While most people think the internet was built for humans, former Twitter CEO Parag Agrawal believes it’s time to create a version designed specifically for artificial intelligence. His new company, Parallel Web Systems, just raised $30 million to make this vision a reality.
Founded in 2023 after Agrawal’s departure from Twitter, the Palo Alto-based startup quietly assembled a 25-person team with talent from Google, Airbnb, and Waymo. The company focuses on building infrastructure that helps AI agents research information on the web more effectively than current methods allow. Agrawal abruptly fired following Elon Musk’s $44 billion takeover of Twitter in late 2022, which led to his entrepreneurial pivot into AI infrastructure.

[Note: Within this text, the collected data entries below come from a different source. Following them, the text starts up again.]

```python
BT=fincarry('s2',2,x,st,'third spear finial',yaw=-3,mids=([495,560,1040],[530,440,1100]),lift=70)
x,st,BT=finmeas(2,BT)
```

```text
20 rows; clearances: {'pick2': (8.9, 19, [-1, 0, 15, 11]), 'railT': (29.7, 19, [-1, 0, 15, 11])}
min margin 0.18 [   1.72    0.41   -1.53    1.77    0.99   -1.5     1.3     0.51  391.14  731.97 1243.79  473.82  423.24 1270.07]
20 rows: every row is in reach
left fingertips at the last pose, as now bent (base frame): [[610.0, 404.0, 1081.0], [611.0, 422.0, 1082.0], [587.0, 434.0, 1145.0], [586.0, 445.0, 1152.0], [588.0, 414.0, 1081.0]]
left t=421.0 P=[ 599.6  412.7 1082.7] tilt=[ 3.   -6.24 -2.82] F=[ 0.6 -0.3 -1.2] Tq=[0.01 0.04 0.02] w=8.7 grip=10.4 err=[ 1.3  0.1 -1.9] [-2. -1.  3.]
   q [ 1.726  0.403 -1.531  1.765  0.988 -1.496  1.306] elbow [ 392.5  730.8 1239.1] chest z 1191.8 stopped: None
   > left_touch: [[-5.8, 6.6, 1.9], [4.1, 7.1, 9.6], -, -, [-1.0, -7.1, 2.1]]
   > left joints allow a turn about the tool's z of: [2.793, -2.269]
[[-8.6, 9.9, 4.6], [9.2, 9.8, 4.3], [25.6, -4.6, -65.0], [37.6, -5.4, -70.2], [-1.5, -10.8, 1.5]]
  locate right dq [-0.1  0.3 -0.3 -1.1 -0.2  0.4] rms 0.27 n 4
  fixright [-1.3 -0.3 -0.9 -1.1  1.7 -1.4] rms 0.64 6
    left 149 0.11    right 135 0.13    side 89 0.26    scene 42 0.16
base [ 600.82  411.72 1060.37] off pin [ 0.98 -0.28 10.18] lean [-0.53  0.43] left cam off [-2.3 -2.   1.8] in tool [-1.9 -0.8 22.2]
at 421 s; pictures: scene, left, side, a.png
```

Their approach exemplifies how combining multiple AI models can enhance accuracy and adaptability in complex tasks.
Founded in 2023, the Palo Alto startup assembled top talent from Google, Airbnb, and Waymo to revolutionize AI web research infrastructure.

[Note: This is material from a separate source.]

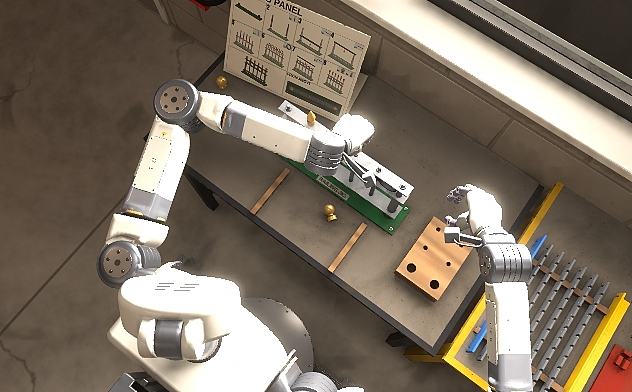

The funding round attracted impressive investors including Khosla Ventures, First Round Capital, and Index Ventures. The investment valued the company at $450 million, with plans for a follow-on $100 million round led by Kleiner Perkins and Index Ventures. The strong investor confidence demonstrates the market’s belief in AI infrastructure solutions addressing critical web research limitations.
Parallel Web Systems develops APIs that enable AI agents to conduct deep web research. Think of it like giving AI systems super-powered search abilities that go far beyond what regular search engines can do. The company built eight specialized research engines, with the fastest delivering results in under one minute and their most advanced system, Ultra8x, taking up to 30 minutes for detailed analysis.
The technology claims impressive results, outperforming GPT-5 in accuracy by 10 to 15 percent on rigorous benchmarks. The platform already processes millions of AI research tasks daily for early adopters, including some of the fastest-growing AI companies.
Agrawal’s team believes AI will eventually use the web far more than humans do. Current internet infrastructure creates challenges for AI with advertisements, paywalls, and restricted access to information. Their solution aims to create what they call a “programmatic web” that works seamlessly with AI reasoning and computation.
The company serves various use cases, from helping AI coding agents search technical documentation to enabling public companies to automate research workflows. Early results show the system surpasses human-level accuracy in certain research scenarios.
As AI becomes more prevalent in daily operations, Parallel Web Systems positions itself as a pioneer in building the infrastructure that AI agents will need to navigate and understand information effectively. Effective risk management and adaptability remain key as AI-driven systems evolve and integrate into complex environments.